Secured loan : A secured loan is where you borrow money and the money you need to pay back is held as security against some asset like your home or your car. This signifies that if you miss the regular monthly instalments, the lender is able to take possession of your asset so that they can get back their money. Secured loans are often more agreeable when you intend to take out a loan for greater amounts of money. Interest rates have a tendency to be more reasonable than had you taken the loan as an unsecured loan. This is since the loan provider has a greater degree of certainty that he will be repaid what you borrowed by way of your asset.
Income protection insurance : Income Protection Insurance is also known as ASU (accident, sickness and unemployment cover). This kind of insurance will provide a regular pay check if ever you are unable to function in your job because of having an injury, sickness or a disability. The amount you'll be given depends on your overall wages.
Payday loan : A Payday Loan is so named due to the fact that it provides a way for you to take out a loan prior to and until the next day you get paid. A payday loan is meant to bridge the gap should you run into an unexpected expense, such as surprise car repairs or an enormous veterinarian bill. There are some providers of these loans, they most often have a set rate for each £100 you are lent, in place of a percentage of interest.
Repayment mortgage : A repayment mortgage means that together, the capital (the borrowed amount) as well as the interest (the interest amount to be paid back for borrowing) parts of a mortgage loan are paid off over the duration of the mortgage term.
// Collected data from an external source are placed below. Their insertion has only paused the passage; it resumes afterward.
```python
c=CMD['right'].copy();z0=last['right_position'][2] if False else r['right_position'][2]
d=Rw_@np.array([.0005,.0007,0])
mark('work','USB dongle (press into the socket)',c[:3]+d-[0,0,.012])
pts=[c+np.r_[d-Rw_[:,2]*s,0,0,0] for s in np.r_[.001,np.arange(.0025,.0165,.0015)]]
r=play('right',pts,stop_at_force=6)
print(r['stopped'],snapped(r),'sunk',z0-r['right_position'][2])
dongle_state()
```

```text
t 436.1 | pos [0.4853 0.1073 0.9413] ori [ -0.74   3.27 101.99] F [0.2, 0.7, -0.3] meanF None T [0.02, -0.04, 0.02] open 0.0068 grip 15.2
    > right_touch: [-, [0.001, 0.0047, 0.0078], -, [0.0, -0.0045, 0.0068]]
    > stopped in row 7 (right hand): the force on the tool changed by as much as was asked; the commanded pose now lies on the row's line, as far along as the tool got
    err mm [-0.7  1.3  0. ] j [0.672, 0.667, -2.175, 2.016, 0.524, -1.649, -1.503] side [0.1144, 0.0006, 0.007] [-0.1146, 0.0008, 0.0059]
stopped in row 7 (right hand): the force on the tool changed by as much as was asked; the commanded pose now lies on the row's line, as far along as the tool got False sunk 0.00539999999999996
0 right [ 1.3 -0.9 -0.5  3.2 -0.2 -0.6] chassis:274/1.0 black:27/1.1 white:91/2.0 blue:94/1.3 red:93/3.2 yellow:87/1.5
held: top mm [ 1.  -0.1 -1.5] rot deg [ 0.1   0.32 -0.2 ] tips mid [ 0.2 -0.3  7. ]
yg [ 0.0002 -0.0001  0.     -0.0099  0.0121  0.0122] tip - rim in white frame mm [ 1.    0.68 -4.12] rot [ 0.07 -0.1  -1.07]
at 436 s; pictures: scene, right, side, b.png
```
The implication is that after the end of the mortgage term, the amount owed is satisfied fully. This suggests that borrowers do not have to lean on having additional savings and /or investments in order to repay the loan, which is different from an interest only mortgage.
Early redemption penalty : An early redemption penalty is a financial penalty that you will need to pay if you satisfy the lending, such as a mortgage or loan, prematurely. When seeking some form of credit, it is wise to look into the early redemption clause. That way you can see the amount you could obligated for if you choose to pay off the lending before the end the full term.